Objections to Learning Organization LO24084

From: AM de Lange (amdelange@gold.up.ac.za)
Date: 02/28/00


Replying to LO24046 --

Dear Organlearners,

Jan Lelie <janlelie@wxs.nl> writes:

>The LO to me is a "sollusions": a combination of solutions
>and illusions and implying soll ("must become") situations.
>It belongs to the class described by Kurt Vonnegut of "foma",
>small harmless untruths, like prosperity is just around the
>corner, the cheese to lure the mice. I'm perfectly willing to
>trade it in for any other sollusion, as long as i am allowed to
>travel in your company. We seem to travel in the same way.

Greetings Jan,

Thank you for your contribution.
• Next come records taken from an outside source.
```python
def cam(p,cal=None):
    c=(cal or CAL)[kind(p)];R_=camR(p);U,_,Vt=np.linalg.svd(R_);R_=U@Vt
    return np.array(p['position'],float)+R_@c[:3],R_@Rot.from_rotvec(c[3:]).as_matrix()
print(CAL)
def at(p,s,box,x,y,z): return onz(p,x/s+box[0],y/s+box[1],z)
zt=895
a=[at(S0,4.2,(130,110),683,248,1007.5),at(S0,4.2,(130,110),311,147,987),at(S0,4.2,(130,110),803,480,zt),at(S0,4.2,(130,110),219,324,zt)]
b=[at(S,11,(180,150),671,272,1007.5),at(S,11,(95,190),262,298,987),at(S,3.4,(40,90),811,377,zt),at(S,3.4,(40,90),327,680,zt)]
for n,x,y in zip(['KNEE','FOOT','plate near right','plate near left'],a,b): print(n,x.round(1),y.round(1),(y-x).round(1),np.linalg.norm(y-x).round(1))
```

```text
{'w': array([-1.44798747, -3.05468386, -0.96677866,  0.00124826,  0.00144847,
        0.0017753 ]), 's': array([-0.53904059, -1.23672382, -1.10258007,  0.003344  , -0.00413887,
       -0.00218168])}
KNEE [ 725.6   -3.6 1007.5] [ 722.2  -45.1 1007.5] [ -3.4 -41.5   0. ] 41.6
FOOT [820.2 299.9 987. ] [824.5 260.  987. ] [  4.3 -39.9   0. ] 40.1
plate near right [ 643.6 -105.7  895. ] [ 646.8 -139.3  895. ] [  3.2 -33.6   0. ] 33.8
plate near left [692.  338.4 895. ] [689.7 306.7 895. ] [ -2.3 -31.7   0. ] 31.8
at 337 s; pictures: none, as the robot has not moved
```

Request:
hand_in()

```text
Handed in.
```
I have quoted its last paragraph.

I am wondering how I must interpret this paragraph. If it has been written
cynically, then it is one of the finest examples of cynicism which I have
layed my eyes upon.

Your "sollusions" and the class of "foma" to which they belong remind me
of the way in which most students now learn the basic sciences by way of
"problem-solving". Little neat "problems", isolated from their context,
for which little neat "solutions" have to manipulated by applying little
neat "rules". Eventually neat little "marks" are given to them so that
neat little "promovotions" can be made.

But weave tens of these little neat "problems" together in a network and
place this monstrous network in an actual context of life to see how much
worth these previous excercises in "sollusions" have. All travelers in
such a "rich picture problem" do not know any more in which way any
fellow learner is traveling. All of them behave rather like the solute in
a solution by moving chaotically around according to a Maxwellian
distribution function -- no better example for entropy as a measure of
chaos. Yet it is from such homogenous solutions that we have to obtain our
chromatographic distinctions.

I agree somewhat with you in the following sense. The worst thing to do
with the concept of a LO is to use it as an "sollusion" or "foma" for a
neat little managerial problem. But I cannot agree that the concept of a
LO itself is a "sollusion". I am extremely thankful to Peter Senge and
Arie de Geuss for having formalised this powerful concept. Since 1973 I
have grown in my own tacit knowledge on its invaluable function without
having been able to formalise the concept myself. I have deliberately
tried to set up LOs according to my tacit knowledge of it and thus had
good experiences of what is important to it. Thus I am pretty sure that it
is a concept which becomes worthless without a context to operate in.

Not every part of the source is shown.